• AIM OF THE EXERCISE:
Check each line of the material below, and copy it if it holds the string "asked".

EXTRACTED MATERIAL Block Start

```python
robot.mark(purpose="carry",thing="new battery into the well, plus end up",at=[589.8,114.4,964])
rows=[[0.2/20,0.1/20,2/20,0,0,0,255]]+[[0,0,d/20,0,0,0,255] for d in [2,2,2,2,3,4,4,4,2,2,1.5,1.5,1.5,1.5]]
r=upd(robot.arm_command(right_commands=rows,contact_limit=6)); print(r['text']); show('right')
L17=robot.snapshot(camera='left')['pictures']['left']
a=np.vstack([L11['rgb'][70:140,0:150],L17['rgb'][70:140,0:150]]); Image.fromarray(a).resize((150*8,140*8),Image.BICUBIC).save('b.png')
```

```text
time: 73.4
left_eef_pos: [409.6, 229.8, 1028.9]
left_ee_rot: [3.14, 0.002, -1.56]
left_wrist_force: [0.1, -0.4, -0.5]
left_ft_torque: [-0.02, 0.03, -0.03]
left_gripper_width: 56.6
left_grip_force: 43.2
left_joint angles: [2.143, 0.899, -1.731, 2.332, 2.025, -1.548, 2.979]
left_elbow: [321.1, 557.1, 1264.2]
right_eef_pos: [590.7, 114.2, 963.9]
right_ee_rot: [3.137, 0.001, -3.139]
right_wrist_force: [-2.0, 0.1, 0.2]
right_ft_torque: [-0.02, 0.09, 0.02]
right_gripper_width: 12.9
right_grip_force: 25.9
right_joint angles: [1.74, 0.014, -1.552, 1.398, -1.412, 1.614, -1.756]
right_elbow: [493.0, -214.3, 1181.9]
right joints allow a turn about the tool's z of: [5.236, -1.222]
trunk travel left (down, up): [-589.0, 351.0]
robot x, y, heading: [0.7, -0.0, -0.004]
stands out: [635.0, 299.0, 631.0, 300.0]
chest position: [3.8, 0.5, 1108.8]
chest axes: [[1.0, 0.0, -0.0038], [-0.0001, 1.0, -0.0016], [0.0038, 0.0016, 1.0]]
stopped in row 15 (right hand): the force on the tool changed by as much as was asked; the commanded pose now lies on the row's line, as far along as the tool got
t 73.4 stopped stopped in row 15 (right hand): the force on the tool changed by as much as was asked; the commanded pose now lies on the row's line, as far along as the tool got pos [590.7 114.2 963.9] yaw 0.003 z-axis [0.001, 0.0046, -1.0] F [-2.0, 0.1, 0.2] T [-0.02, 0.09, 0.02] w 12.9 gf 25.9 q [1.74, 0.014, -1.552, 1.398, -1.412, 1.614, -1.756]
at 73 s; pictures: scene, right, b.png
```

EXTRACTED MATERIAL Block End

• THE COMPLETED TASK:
stopped in row 15 (right hand): the force on the tool changed by as much as was asked; the commanded pose now lies on the row's line, as far along as the tool got
t 73.4 stopped stopped in row 15 (right hand): the force on the tool changed by as much as was asked; the commanded pose now lies on the row's line, as far along as the tool got pos [590.7 114.2 963.9] yaw 0.003 z-axis [0.001, 0.0046, -1.0] F [-2.0, 0.1, 0.2] T [-0.02, 0.09, 0.02] w 12.9 gf 25.9 q [1.74, 0.014, -1.552, 1.398, -1.412, 1.614, -1.756]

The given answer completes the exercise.